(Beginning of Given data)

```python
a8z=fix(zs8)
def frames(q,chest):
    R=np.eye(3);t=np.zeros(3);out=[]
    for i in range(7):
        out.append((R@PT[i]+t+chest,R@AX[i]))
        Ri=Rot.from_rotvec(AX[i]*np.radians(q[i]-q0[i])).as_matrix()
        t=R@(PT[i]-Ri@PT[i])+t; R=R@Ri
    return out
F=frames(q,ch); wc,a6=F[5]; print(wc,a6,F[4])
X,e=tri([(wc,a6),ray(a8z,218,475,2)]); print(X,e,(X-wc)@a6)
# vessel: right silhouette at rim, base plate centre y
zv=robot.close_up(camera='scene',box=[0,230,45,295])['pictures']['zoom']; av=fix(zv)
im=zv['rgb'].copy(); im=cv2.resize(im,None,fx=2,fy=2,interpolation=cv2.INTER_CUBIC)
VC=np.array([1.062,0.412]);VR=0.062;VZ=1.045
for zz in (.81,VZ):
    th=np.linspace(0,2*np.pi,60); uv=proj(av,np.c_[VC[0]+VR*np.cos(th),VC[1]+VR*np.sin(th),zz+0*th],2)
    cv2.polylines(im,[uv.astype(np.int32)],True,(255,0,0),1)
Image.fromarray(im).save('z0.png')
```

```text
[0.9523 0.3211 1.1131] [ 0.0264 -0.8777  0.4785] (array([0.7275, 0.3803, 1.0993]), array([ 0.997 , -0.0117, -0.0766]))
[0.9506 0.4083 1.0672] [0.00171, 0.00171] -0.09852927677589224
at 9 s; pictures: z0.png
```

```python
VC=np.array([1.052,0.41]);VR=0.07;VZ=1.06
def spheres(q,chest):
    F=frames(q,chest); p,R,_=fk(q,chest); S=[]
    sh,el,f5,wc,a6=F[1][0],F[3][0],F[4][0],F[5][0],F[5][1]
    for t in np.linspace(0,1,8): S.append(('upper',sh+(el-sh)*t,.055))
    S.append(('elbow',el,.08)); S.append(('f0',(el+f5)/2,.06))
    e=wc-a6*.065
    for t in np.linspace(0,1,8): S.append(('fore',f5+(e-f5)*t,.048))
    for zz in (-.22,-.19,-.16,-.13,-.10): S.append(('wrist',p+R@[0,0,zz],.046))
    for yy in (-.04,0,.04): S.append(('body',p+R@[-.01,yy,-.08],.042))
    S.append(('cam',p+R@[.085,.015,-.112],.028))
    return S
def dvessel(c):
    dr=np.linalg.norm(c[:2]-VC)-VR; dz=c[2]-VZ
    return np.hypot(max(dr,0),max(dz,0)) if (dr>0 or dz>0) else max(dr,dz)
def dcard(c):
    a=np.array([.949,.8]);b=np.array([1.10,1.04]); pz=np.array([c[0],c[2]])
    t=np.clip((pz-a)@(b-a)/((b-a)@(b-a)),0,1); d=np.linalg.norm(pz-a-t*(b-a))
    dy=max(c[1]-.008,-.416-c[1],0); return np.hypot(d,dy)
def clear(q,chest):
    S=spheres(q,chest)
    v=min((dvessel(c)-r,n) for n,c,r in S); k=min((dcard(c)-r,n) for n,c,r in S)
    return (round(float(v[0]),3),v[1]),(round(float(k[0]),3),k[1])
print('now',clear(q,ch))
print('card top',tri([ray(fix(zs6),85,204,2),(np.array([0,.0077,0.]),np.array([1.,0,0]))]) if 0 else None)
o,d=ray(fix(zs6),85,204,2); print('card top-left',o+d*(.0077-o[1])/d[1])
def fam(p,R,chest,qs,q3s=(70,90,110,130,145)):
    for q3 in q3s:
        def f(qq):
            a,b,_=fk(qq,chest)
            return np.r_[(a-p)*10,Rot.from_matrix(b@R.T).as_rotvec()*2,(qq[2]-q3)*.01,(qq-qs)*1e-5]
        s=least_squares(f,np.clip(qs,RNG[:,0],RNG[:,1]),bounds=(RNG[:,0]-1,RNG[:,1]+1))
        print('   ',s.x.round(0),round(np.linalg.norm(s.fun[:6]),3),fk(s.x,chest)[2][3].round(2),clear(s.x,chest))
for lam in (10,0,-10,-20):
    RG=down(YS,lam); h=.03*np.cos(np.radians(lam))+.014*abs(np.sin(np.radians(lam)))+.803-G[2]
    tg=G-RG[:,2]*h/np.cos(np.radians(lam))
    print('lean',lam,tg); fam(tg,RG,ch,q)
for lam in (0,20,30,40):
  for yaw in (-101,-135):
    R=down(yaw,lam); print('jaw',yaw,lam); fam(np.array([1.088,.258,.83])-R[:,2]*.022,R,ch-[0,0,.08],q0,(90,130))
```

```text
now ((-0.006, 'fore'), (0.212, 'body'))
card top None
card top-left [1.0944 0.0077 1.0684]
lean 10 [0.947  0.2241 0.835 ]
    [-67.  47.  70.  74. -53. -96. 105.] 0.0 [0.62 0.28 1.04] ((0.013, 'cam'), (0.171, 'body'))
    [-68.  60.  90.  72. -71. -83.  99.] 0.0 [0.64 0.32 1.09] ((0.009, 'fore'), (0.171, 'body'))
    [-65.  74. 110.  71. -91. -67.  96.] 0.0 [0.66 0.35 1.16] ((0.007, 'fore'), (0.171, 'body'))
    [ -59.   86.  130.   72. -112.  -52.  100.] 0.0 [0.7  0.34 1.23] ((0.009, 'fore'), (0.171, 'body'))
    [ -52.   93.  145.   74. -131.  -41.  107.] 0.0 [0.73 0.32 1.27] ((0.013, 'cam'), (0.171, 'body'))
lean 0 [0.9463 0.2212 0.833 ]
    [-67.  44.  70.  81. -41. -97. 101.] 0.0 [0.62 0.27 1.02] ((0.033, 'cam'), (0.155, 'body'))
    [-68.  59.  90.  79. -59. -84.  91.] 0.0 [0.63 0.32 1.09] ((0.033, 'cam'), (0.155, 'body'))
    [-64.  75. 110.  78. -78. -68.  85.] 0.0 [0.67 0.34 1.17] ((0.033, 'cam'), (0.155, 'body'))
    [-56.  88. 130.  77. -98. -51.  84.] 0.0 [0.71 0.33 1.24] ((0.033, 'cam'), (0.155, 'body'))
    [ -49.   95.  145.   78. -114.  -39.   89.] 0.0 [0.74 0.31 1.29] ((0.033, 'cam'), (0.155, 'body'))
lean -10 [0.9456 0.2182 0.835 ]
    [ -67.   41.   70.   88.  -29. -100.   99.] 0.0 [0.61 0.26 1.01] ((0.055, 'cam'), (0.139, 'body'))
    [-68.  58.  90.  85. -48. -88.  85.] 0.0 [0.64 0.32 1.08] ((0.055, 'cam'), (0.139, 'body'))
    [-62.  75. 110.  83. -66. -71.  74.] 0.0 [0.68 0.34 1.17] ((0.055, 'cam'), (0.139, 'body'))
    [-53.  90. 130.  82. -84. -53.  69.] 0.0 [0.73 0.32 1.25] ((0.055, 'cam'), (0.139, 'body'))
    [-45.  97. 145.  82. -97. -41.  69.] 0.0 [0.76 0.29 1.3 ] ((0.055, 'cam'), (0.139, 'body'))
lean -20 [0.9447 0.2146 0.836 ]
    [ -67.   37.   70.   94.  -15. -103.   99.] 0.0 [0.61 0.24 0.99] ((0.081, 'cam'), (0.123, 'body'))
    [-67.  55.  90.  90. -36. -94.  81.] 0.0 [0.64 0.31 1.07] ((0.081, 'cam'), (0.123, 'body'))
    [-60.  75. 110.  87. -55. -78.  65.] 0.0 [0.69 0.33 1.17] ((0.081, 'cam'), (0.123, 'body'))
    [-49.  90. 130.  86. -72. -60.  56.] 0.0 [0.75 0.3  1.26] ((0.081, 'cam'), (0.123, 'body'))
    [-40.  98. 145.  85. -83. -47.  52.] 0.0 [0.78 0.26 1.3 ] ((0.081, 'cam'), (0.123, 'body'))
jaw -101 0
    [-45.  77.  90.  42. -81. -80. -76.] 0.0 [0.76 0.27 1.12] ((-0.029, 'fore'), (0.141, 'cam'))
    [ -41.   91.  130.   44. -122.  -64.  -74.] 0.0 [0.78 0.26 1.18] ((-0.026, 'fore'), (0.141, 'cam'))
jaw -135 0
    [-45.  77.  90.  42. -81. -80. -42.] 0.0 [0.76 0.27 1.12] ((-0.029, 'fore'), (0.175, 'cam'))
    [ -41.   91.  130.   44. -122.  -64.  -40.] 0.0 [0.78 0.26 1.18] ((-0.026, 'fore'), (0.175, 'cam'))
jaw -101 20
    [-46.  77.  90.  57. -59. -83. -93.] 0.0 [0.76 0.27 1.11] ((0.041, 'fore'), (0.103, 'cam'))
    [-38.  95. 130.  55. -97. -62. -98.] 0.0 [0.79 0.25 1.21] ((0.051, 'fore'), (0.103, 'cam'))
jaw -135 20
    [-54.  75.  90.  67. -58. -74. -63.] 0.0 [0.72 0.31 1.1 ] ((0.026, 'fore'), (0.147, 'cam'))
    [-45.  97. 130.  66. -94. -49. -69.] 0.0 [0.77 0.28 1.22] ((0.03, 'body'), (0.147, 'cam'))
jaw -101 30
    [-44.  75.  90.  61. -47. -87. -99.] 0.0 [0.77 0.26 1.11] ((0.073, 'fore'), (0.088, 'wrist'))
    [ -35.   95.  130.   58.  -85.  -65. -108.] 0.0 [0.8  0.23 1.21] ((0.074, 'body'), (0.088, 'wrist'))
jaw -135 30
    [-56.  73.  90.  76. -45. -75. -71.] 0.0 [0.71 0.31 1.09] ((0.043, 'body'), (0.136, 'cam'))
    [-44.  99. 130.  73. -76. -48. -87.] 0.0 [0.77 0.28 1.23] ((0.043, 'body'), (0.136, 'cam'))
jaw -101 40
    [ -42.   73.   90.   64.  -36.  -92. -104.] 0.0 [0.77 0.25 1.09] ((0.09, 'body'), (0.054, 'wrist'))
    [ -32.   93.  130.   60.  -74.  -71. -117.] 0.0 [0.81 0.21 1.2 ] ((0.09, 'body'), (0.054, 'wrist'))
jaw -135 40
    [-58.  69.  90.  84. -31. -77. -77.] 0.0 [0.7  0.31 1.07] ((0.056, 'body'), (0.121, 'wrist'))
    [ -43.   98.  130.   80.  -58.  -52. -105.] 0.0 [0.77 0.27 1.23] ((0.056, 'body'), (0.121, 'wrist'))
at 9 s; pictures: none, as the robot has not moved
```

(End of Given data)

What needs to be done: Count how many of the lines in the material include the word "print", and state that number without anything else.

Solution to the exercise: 8